The spread between TERP and the fair value of the proposal is the most intriguing or worrisome part about this story. As you can see in the chart below, the spread (at close) has mostly moved between $0.50 and $1 or 3% and 6% and is currently close to 4%.
Spread between TERP and offer for TERP using daily closing prices. Source: author’s own calculations.
This implies that either my math is wrong or that there is a good chance of a better offer, but the latter is unlikely as discussed. Let us continue with the math.
The proposal from BEP is quite simple: 0.36 shares of BEPC for each TERP share. The calculation of BEP in the January 13 press release states that the offer is a premium of 11% over the last close. At the time, the last closing prices of BEP and TERP were $48.07 and $15.60, respectively. The math then is: $48.07 * 0.36 = $17.31 & 15.6 * 111% = $17.32, practically spot-on. So it is not the numbers that are off. Dividends are also not the reason for the stable spread, as yields on the stocks are quite similar to each other.
The discussion above leads me to believe that there is an opportunity here because the market mistakenly believes that TERP could fetch a higher price than the proposed offer.
As it looks, we have a deal where the majority owner offers an attractive premium to public owners of a subsidiary. That subsidiary is 3% to 5%% overvalued and that is an opportunity. If anything, TERP should be trading below the offer, not above it. TERP shareholders could exploit this situation by selling their shares and buying shares of BEP instead at a ratio of 25 TERP shares for 9 units of BEP. Investors who like to get into special situations could instead sell TERP short while buying BEP in the same 25/9 (1/0.36) ratio. Each ‘package’ of 25 TERP and 9 BEP shares traded like this has an expected pay-off (if merger happens at proposed terms) of $21.20, or 4.15% using Wednesday’s closing prices.
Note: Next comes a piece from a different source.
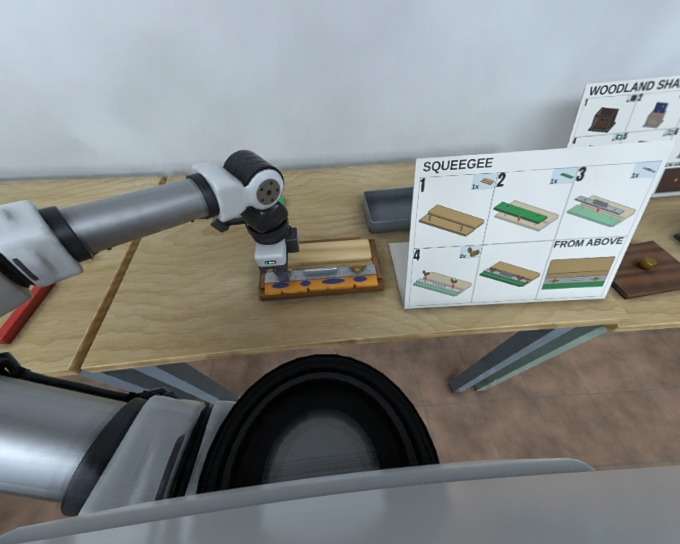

Last but not least, it is uncertain when -if ever- the arbitrage trade will be profitable but it still looks like a very favorable risk/reward deal to me.
Disclosure: I am/we are long BEP, CWEN.A. I wrote this article myself, and it expresses my own opinions. I am not receiving compensation for it (other than from Seeking Alpha). I have no business relationship with any company whose stock is mentioned in this article.
Additional disclosure: I am short NEP, TERP.